Don’t Call Them Climate Refugees
Migration

Don’t Call Them Climate Refugees

The majority of people displaced by climate change won’t cross international borders, will not be refugees or migrants

Several women and at least one boy are walking in a group. One of them is talking on a cell phone. Several are sharing umbrellas. The water, even on the train tracks, which are presumably slightly elevated, is up to their ankles.
Commuters walk on waterlogged railway tracks after getting off a stalled train during heavy monsoon rains in Mumbai, India, on July 2, 2019. REUTERS/Francis Mascarenhas

Large and increasing numbers of people are likely to be forced to move due to the climate crisis and its related economic and political consequences. Some estimates project the number of people displaced could reach 300 million—orders of magnitude more displaced people than humanity has ever seen at any point in recorded history. Unlike migrations that follow major disasters this movement will be slower and more subtle.

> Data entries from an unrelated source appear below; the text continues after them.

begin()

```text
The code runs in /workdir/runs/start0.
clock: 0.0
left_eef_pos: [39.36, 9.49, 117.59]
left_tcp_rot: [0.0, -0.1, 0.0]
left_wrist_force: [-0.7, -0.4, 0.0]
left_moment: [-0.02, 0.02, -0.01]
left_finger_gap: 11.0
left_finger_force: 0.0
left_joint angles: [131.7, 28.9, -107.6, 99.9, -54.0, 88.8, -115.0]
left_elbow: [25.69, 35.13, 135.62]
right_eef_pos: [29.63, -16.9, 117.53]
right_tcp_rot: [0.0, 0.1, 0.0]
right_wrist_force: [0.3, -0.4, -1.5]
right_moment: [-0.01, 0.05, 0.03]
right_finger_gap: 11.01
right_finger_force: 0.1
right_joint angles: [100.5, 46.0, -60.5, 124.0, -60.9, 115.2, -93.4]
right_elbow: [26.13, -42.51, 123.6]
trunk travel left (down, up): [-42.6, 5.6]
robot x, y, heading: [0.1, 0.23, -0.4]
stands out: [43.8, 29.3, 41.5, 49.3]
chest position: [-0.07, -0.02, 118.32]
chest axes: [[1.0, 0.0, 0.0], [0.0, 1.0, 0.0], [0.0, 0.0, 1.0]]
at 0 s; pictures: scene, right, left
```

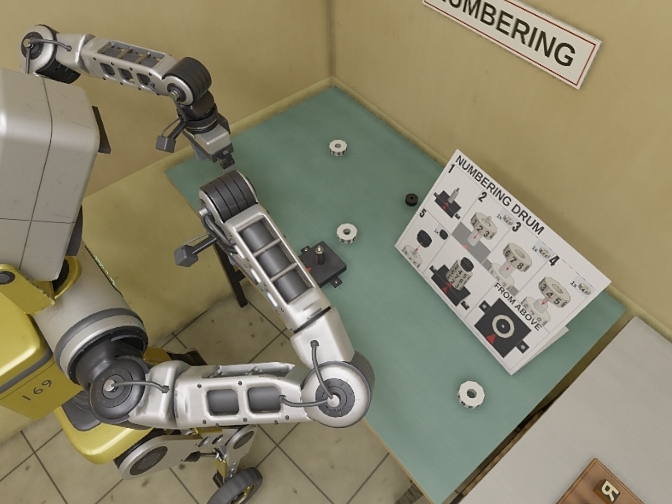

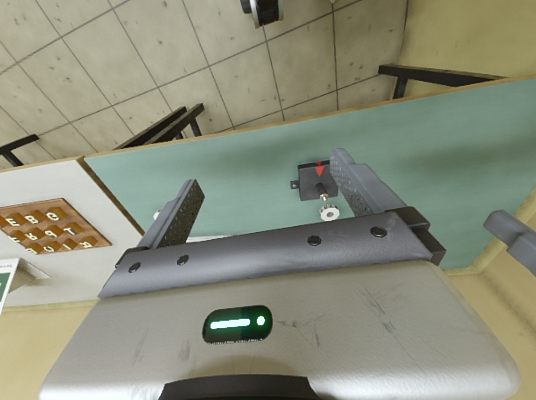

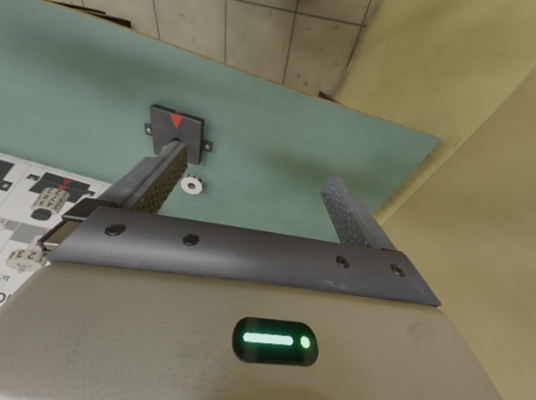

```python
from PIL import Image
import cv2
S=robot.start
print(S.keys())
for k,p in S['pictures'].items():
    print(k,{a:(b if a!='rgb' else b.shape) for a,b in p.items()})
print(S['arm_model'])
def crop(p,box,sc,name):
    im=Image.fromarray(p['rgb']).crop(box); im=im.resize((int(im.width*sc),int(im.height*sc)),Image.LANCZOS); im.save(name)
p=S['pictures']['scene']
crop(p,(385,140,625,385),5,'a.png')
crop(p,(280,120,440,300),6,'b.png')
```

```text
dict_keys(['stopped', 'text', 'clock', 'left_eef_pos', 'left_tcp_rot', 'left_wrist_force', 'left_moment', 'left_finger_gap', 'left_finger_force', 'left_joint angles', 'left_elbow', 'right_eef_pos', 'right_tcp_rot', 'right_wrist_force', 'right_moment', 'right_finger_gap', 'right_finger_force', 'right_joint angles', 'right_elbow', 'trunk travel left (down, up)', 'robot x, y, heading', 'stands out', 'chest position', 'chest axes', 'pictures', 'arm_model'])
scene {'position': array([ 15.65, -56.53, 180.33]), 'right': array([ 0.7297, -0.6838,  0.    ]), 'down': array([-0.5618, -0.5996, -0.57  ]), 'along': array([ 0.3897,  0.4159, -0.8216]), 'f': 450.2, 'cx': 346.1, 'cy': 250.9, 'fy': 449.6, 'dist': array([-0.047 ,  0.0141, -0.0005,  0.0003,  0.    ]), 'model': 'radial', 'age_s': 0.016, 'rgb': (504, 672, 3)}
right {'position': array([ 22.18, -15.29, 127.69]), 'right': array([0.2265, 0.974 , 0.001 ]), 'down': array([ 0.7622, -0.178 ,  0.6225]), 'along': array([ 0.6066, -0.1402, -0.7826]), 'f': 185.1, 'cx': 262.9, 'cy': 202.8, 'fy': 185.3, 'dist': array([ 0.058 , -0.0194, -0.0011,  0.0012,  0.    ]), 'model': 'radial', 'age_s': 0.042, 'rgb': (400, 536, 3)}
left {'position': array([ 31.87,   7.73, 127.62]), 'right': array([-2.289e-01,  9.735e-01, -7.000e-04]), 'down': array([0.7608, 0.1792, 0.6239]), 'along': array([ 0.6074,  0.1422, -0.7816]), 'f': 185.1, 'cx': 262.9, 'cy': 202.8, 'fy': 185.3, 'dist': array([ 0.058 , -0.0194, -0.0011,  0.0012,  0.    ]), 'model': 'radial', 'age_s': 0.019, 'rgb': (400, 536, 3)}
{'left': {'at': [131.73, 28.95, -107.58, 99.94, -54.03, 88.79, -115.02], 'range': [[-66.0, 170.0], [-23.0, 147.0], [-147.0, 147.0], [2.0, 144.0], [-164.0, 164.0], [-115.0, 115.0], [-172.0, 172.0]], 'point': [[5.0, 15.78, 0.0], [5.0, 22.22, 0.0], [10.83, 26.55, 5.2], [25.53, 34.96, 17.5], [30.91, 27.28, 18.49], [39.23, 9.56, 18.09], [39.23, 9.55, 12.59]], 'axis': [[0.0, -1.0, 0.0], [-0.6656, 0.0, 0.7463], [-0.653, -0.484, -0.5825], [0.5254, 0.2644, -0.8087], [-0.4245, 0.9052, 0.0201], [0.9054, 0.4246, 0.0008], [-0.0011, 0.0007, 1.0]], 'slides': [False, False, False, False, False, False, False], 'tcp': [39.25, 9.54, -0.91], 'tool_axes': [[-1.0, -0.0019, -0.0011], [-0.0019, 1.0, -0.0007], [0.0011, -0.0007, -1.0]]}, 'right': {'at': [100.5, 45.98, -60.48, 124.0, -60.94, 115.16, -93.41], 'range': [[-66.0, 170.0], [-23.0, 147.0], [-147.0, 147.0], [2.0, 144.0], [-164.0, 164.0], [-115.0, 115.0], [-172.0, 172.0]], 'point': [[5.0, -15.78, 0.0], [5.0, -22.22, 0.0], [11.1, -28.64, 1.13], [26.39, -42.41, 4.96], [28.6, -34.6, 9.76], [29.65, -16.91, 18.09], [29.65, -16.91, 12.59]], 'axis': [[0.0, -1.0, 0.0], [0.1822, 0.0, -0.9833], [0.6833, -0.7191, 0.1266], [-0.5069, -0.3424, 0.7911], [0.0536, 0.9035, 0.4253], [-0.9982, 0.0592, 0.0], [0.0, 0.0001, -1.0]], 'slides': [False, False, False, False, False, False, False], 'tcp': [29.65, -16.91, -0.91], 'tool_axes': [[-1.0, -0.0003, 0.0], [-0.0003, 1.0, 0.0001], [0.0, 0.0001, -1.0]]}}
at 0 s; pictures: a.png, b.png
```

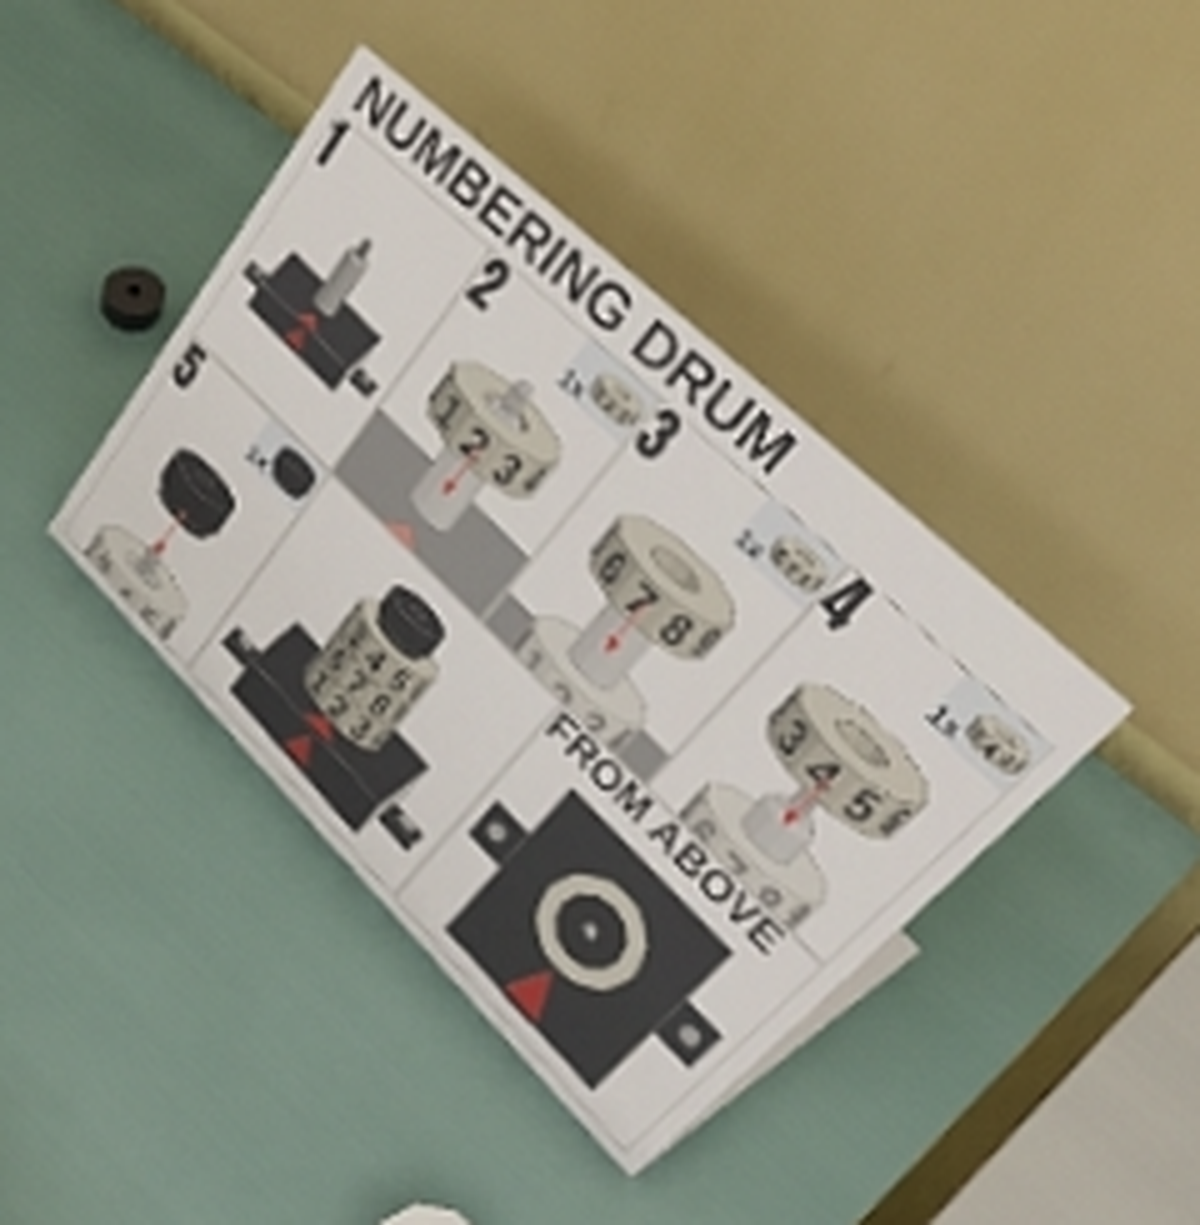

With climate linked droughts, crop failures, and unemployment disproportionately harming the poorest, people will be forced to move to survive. Most will have inadequate means to afford passports, obtain visas, and purchase airfare to travel thousands of miles across international borders. Instead, they will move by foot or ferry, with hand-carried possessions, to nearby places mostly inside the same country or region.

65.3 M

People are forced to live outside their home today

A recent report highlighting the issue of climate change linked it to coastal submergence. Correcting for past errors, the study predicts a number of heavily-populated centers in low- and middle-income countries will slip underwater by the middle of this century. The study sounds a shockingly stark alarm over Mumbai, warning that this densely-populated urban area of 23 million people is at risk of being “wiped out” by the middle of century. Similar predictions are mentioned for several other cities in low- and middle-income countries where the impacts will be disproportionately severe.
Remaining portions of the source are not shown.